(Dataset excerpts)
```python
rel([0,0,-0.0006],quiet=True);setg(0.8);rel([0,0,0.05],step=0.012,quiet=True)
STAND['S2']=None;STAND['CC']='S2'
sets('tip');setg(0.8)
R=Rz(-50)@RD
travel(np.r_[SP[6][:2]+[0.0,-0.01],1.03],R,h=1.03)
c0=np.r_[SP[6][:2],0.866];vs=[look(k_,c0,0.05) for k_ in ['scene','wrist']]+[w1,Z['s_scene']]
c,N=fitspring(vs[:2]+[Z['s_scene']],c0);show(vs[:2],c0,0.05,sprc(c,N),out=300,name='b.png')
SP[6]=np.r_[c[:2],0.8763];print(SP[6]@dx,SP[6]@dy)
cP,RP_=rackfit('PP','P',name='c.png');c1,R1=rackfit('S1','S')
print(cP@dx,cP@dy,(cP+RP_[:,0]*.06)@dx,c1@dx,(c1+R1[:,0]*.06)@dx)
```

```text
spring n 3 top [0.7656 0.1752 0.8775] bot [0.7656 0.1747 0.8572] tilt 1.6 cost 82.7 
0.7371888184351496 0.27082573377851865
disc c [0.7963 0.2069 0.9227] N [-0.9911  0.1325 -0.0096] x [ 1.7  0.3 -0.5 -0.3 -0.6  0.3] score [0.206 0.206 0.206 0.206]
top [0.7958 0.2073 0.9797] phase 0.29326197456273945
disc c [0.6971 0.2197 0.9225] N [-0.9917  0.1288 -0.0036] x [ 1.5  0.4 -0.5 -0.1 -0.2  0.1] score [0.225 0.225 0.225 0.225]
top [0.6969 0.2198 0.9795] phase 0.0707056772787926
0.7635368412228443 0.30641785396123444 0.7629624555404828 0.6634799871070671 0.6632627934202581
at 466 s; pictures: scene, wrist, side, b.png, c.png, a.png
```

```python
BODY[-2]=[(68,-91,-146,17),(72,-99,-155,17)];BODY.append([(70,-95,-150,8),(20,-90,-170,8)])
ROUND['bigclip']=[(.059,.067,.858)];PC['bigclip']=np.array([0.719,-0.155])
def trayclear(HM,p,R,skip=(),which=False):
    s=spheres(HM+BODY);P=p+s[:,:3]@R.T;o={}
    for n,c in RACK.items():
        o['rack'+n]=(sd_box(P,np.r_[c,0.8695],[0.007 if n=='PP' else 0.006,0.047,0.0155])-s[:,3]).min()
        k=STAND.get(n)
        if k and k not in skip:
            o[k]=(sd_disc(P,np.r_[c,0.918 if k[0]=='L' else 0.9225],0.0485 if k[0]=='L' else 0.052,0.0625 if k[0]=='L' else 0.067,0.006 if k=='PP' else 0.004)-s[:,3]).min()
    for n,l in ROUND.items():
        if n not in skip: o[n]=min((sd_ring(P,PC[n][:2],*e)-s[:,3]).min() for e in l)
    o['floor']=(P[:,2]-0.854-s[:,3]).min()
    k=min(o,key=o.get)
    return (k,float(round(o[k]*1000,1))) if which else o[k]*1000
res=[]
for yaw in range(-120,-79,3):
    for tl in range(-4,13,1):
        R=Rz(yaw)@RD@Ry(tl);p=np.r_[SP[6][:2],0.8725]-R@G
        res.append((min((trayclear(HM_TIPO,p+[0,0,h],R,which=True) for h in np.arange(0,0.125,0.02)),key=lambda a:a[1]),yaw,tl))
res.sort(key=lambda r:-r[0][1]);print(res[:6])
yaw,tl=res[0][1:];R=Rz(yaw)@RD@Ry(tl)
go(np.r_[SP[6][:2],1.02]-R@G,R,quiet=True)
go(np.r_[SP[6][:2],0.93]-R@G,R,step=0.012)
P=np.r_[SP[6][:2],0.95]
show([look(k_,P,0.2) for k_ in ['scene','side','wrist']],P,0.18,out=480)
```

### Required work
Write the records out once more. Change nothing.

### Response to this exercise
```python
rel([0,0,-0.0006],quiet=True);setg(0.8);rel([0,0,0.05],step=0.012,quiet=True)
STAND['S2']=None;STAND['CC']='S2'
sets('tip');setg(0.8)
R=Rz(-50)@RD
travel(np.r_[SP[6][:2]+[0.0,-0.01],1.03],R,h=1.03)
c0=np.r_[SP[6][:2],0.866];vs=[look(k_,c0,0.05) for k_ in ['scene','wrist']]+[w1,Z['s_scene']]
c,N=fitspring(vs[:2]+[Z['s_scene']],c0);show(vs[:2],c0,0.05,sprc(c,N),out=300,name='b.png')
SP[6]=np.r_[c[:2],0.8763];print(SP[6]@dx,SP[6]@dy)
cP,RP_=rackfit('PP','P',name='c.png');c1,R1=rackfit('S1','S')
print(cP@dx,cP@dy,(cP+RP_[:,0]*.06)@dx,c1@dx,(c1+R1[:,0]*.06)@dx)
```

```text
spring n 3 top [0.7656 0.1752 0.8775] bot [0.7656 0.1747 0.8572] tilt 1.6 cost 82.7 
0.7371888184351496 0.27082573377851865
disc c [0.7963 0.2069 0.9227] N [-0.9911  0.1325 -0.0096] x [ 1.7  0.3 -0.5 -0.3 -0.6  0.3] score [0.206 0.206 0.206 0.206]
top [0.7958 0.2073 0.9797] phase 0.29326197456273945
disc c [0.6971 0.2197 0.9225] N [-0.9917  0.1288 -0.0036] x [ 1.5  0.4 -0.5 -0.1 -0.2  0.1] score [0.225 0.225 0.225 0.225]
top [0.6969 0.2198 0.9795] phase 0.0707056772787926
0.7635368412228443 0.30641785396123444 0.7629624555404828 0.6634799871070671 0.6632627934202581
at 466 s; pictures: scene, wrist, side, b.png, c.png, a.png
```

```python
BODY[-2]=[(68,-91,-146,17),(72,-99,-155,17)];BODY.append([(70,-95,-150,8),(20,-90,-170,8)])
ROUND['bigclip']=[(.059,.067,.858)];PC['bigclip']=np.array([0.719,-0.155])
def trayclear(HM,p,R,skip=(),which=False):
    s=spheres(HM+BODY);P=p+s[:,:3]@R.T;o={}
    for n,c in RACK.items():
        o['rack'+n]=(sd_box(P,np.r_[c,0.8695],[0.007 if n=='PP' else 0.006,0.047,0.0155])-s[:,3]).min()
        k=STAND.get(n)
        if k and k not in skip:
            o[k]=(sd_disc(P,np.r_[c,0.918 if k[0]=='L' else 0.9225],0.0485 if k[0]=='L' else 0.052,0.0625 if k[0]=='L' else 0.067,0.006 if k=='PP' else 0.004)-s[:,3]).min()
    for n,l in ROUND.items():
        if n not in skip: o[n]=min((sd_ring(P,PC[n][:2],*e)-s[:,3]).min() for e in l)
    o['floor']=(P[:,2]-0.854-s[:,3]).min()
    k=min(o,key=o.get)
    return (k,float(round(o[k]*1000,1))) if which else o[k]*1000
res=[]
for yaw in range(-120,-79,3):
    for tl in range(-4,13,1):
        R=Rz(yaw)@RD@Ry(tl);p=np.r_[SP[6][:2],0.8725]-R@G
        res.append((min((trayclear(HM_TIPO,p+[0,0,h],R,which=True) for h in np.arange(0,0.125,0.02)),key=lambda a:a[1]),yaw,tl))
res.sort(key=lambda r:-r[0][1]);print(res[:6])
yaw,tl=res[0][1:];R=Rz(yaw)@RD@Ry(tl)
go(np.r_[SP[6][:2],1.02]-R@G,R,quiet=True)
go(np.r_[SP[6][:2],0.93]-R@G,R,step=0.012)
P=np.r_[SP[6][:2],0.95]
show([look(k_,P,0.2) for k_ in ['scene','side','wrist']],P,0.18,out=480)
```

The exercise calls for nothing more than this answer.